Will you take the challenge with me? Will you take a moment to learn more about the interesting people all around you—and make their day at the same time? Will you listen to 100 interesting stories, and by doing so, make the world 100 times better than it was yesterday? Will you do it while wearing a “Weird Chris” shirt?

The List

The following numbers are not intended to be a rank or relative measure. The people are numbered in the order that I met them.

#1: Life Is Like Colorado

#2: The Woman on a 50-State Challenge

#3: He Had a Good Wife

#4: The Vagabond

#5: He Did It Because He Wanted To!

#6: This Is Extreme Hot, and That Is “Minnesota Hot”

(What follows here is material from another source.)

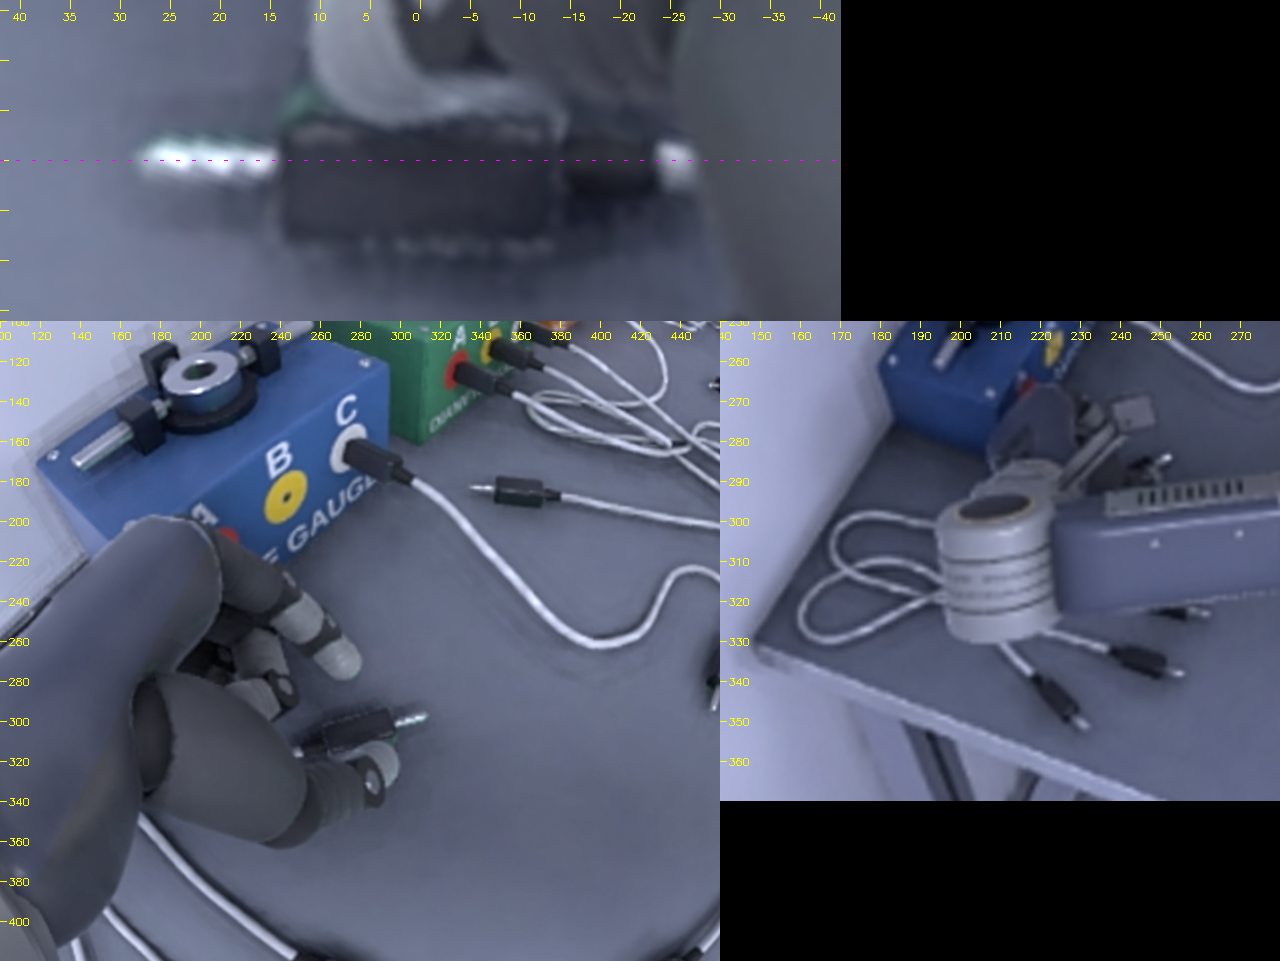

#7: The White-Haired Gentleman and the Angels

2 thoughts on “100 Interesting People

  1. This is great! Not sure if I’m joining you, as I’m challenged just meeting anyone–weird or not. But I’ll certainly follow you in your challenge. Where can we get shirts? 🙂

    • Thanks for responding, Elisabeth! Do you want a t-shirt? I’m sure we can create some on Zazzle or CafePress. We could even donate the proceeds to charity. 🙂

      BTW, I am terrible about meeting new people, too. The point of this is to encourage us to meet people anyway. All you have to do is follow these simple steps:

      1. Offer your hand for a handshake.
      2. Say, “Hi, my name is Christy (or Elisabeth, if you insist). What brings you here today?”